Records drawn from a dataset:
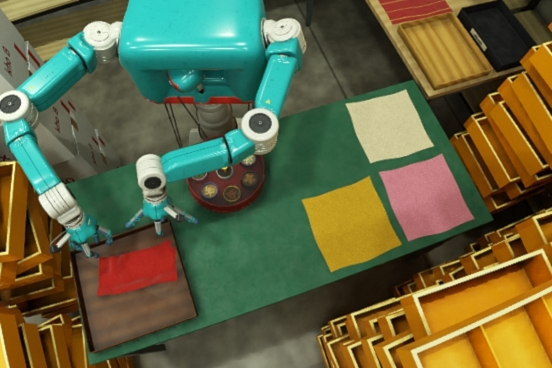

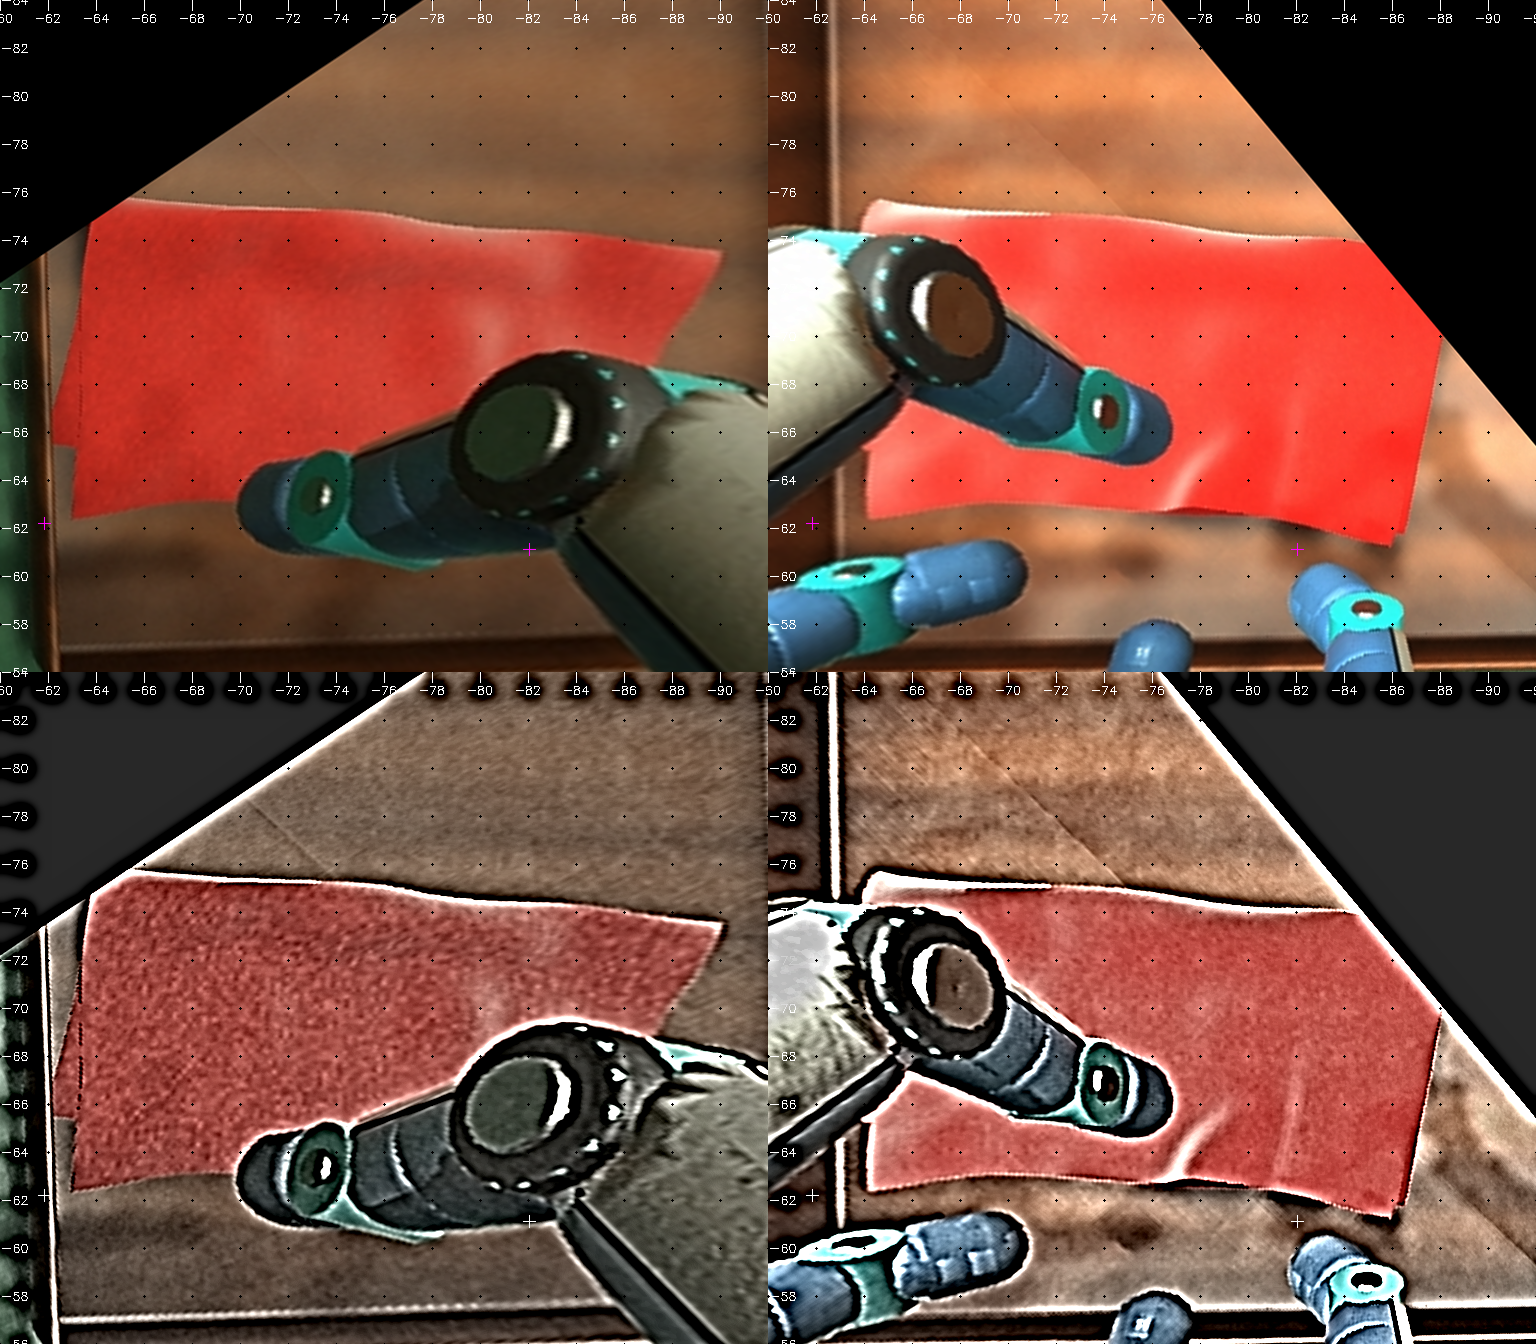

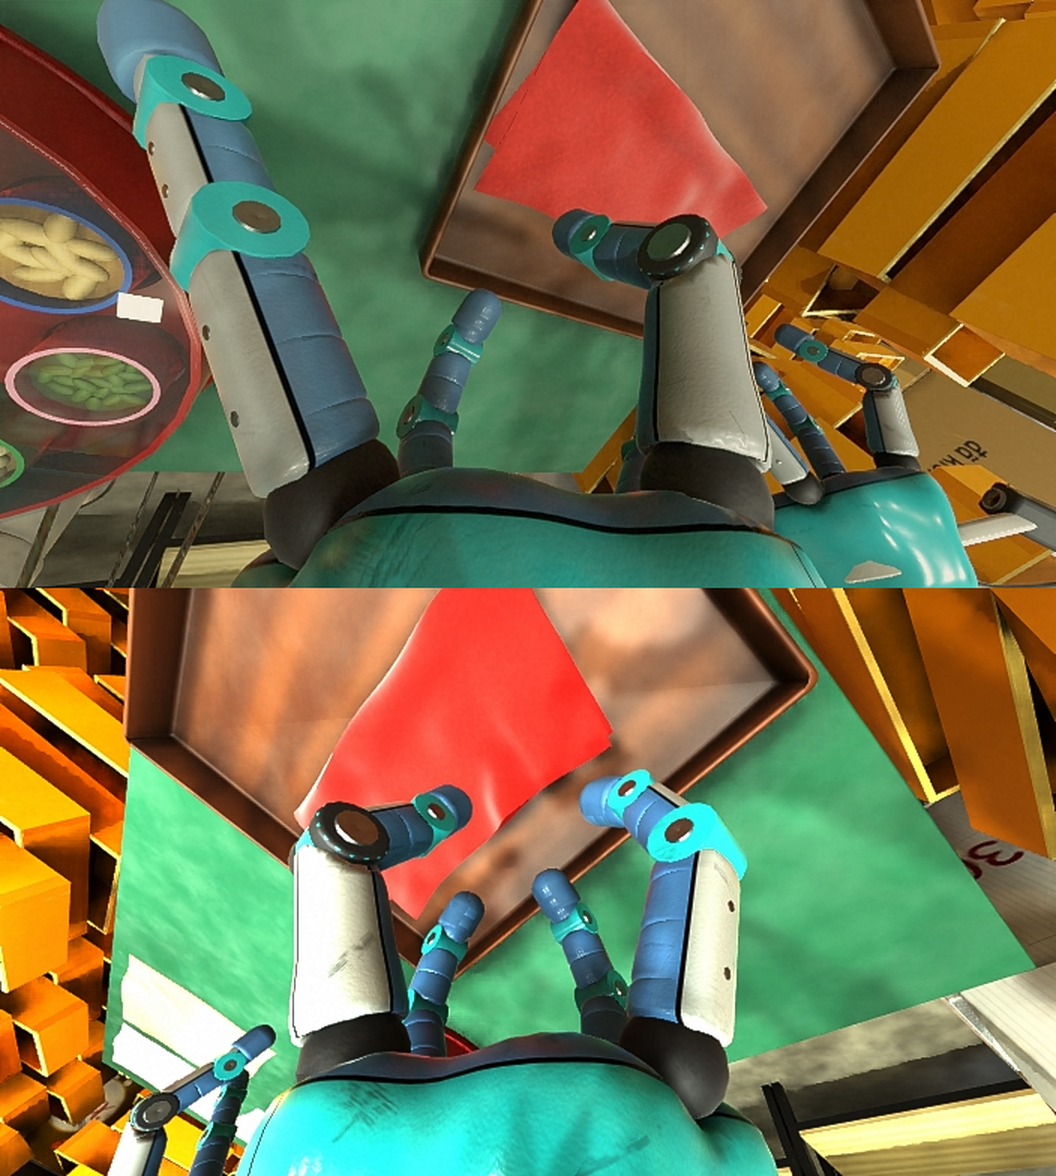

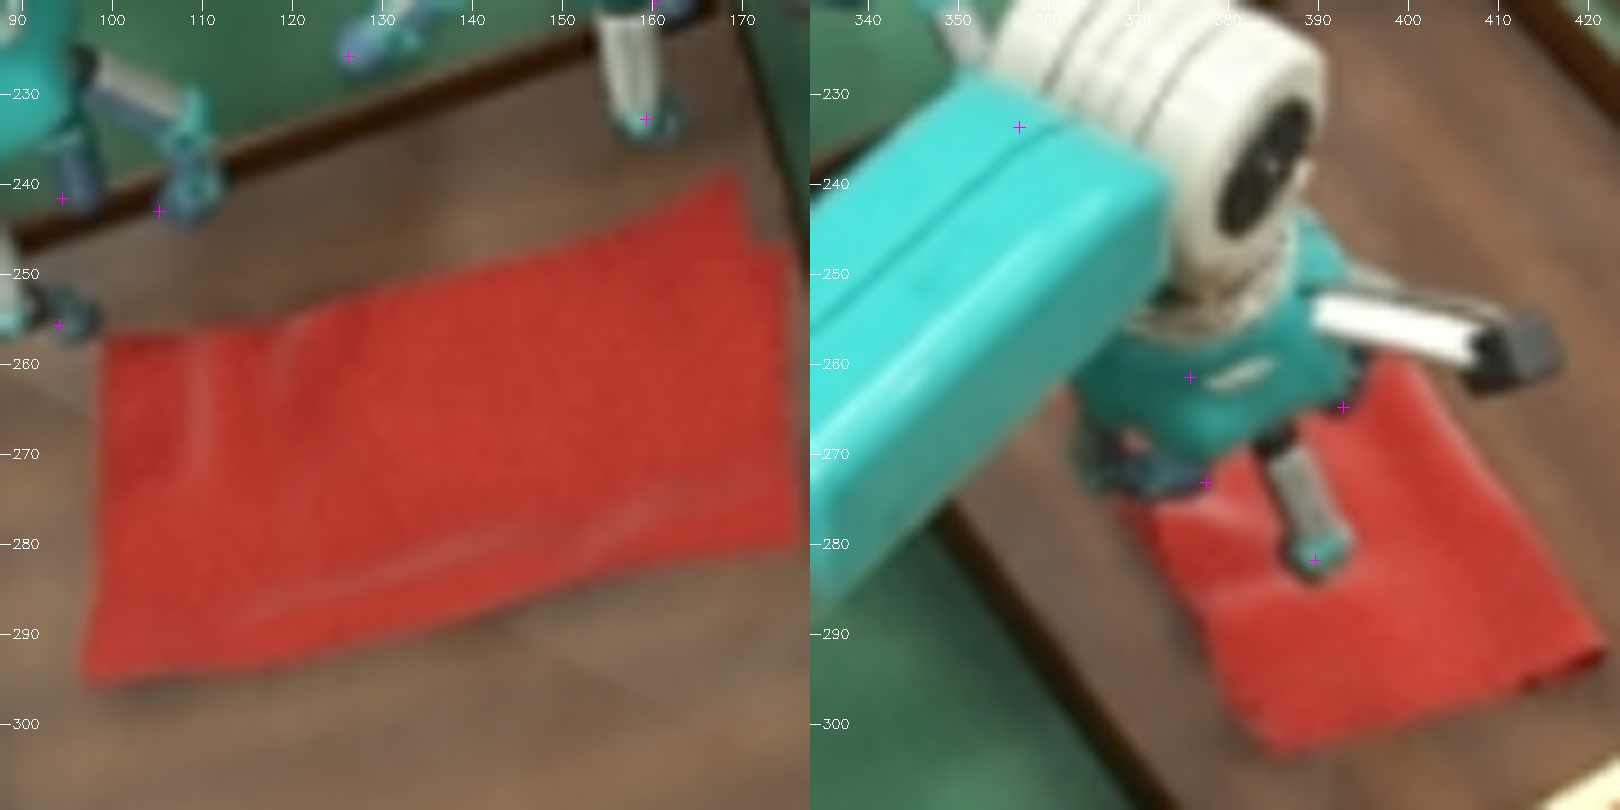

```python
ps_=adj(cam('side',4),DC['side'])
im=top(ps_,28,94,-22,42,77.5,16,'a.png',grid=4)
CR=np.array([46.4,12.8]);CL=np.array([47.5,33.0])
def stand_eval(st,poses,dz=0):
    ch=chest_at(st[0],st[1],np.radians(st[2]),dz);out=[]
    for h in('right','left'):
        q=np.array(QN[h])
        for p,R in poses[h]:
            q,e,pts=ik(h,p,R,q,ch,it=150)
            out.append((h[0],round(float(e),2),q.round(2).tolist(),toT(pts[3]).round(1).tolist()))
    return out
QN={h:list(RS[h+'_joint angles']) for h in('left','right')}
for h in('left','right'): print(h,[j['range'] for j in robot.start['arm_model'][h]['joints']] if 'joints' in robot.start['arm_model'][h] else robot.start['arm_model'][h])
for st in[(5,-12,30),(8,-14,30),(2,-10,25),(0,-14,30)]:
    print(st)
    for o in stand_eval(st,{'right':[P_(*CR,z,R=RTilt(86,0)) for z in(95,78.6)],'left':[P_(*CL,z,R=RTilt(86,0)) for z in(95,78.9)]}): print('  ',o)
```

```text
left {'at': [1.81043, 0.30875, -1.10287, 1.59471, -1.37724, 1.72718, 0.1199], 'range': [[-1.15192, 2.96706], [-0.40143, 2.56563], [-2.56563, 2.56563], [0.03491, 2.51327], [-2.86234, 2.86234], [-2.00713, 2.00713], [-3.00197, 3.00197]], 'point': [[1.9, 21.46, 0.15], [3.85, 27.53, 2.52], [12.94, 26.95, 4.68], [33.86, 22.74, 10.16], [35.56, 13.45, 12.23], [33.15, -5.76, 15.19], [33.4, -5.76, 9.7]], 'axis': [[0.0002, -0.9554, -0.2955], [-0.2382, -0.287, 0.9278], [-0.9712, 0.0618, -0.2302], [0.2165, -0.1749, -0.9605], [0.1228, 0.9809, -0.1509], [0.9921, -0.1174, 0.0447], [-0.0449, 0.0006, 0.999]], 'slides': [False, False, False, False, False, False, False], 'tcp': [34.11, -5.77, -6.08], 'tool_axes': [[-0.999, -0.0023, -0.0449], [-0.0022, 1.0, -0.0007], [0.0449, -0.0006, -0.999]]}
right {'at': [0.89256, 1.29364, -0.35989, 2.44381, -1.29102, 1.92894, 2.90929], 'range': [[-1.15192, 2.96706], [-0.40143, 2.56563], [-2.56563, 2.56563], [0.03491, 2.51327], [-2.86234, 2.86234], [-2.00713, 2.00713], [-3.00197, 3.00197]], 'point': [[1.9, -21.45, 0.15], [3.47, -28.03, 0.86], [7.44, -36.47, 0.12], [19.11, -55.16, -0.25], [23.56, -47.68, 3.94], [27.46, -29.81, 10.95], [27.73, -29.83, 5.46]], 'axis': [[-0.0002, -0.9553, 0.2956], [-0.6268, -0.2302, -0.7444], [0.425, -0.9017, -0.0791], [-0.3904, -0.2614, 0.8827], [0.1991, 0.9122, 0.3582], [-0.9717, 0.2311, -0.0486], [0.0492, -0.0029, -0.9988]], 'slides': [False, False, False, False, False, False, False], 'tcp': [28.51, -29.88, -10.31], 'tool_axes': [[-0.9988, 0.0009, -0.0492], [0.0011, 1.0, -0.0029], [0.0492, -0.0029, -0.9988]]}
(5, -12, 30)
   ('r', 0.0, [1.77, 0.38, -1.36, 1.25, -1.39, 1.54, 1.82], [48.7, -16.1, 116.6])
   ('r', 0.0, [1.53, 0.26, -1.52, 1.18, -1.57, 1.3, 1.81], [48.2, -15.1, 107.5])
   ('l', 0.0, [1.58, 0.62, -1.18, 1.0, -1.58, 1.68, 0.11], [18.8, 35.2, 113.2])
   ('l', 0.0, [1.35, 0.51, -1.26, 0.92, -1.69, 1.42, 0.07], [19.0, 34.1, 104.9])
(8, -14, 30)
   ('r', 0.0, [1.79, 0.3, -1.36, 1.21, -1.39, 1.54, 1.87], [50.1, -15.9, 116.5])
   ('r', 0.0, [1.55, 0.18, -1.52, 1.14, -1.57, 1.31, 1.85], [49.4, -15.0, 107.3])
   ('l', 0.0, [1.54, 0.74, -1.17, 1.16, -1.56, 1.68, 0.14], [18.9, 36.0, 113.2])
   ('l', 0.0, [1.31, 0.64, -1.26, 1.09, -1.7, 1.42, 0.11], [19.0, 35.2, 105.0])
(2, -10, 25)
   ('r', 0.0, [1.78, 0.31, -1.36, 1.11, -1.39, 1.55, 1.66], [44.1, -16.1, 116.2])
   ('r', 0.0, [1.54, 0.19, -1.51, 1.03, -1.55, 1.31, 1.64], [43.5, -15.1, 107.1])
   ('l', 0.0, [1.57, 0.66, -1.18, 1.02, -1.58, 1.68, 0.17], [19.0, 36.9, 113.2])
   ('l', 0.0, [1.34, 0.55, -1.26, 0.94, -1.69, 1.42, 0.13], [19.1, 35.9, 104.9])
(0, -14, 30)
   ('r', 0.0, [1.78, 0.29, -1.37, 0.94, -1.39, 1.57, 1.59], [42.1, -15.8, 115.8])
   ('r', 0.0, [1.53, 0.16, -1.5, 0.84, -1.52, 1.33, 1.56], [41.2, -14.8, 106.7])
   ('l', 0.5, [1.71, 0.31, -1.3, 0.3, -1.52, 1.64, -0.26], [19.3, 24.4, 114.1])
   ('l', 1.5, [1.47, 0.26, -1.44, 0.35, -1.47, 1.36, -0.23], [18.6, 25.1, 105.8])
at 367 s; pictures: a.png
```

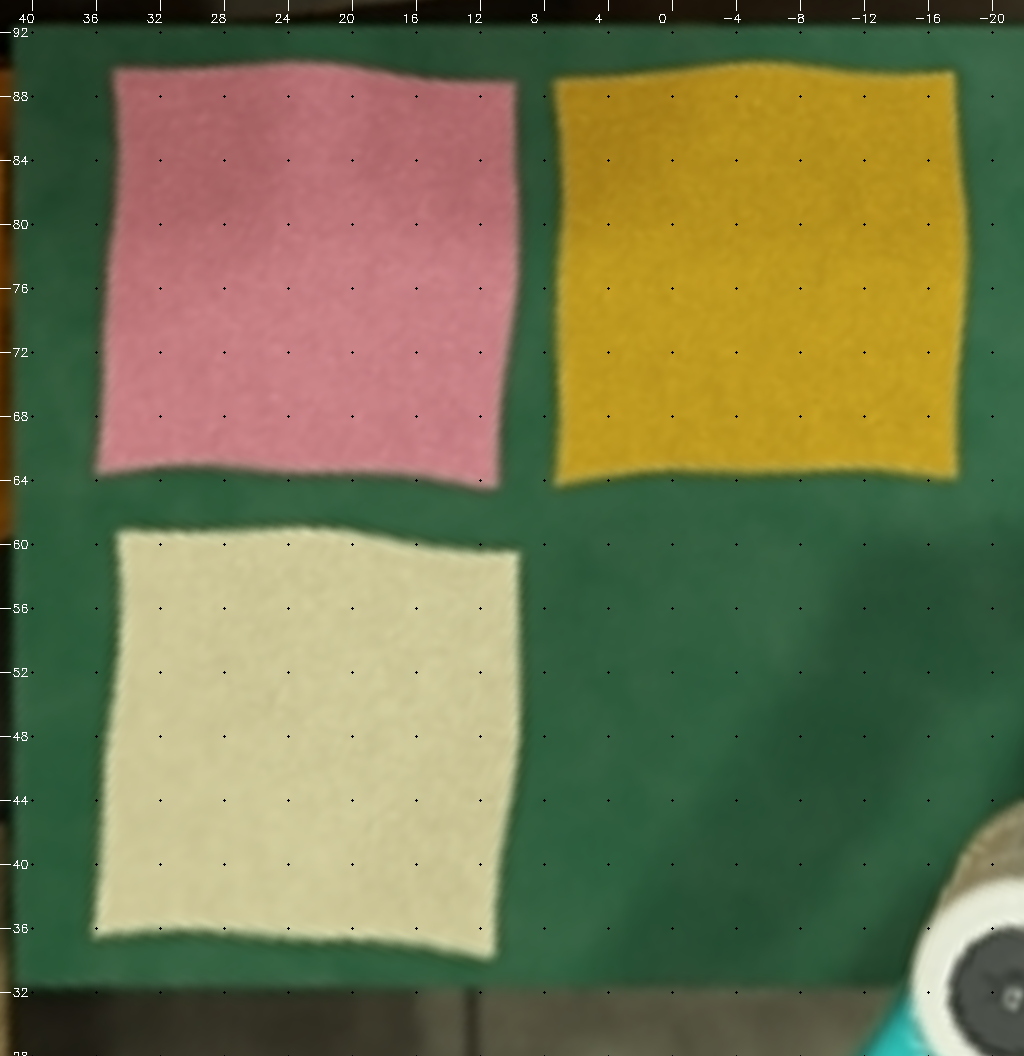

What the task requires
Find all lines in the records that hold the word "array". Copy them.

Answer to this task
CR=np.array([46.4,12.8]);CL=np.array([47.5,33.0])
        q=np.array(QN[h])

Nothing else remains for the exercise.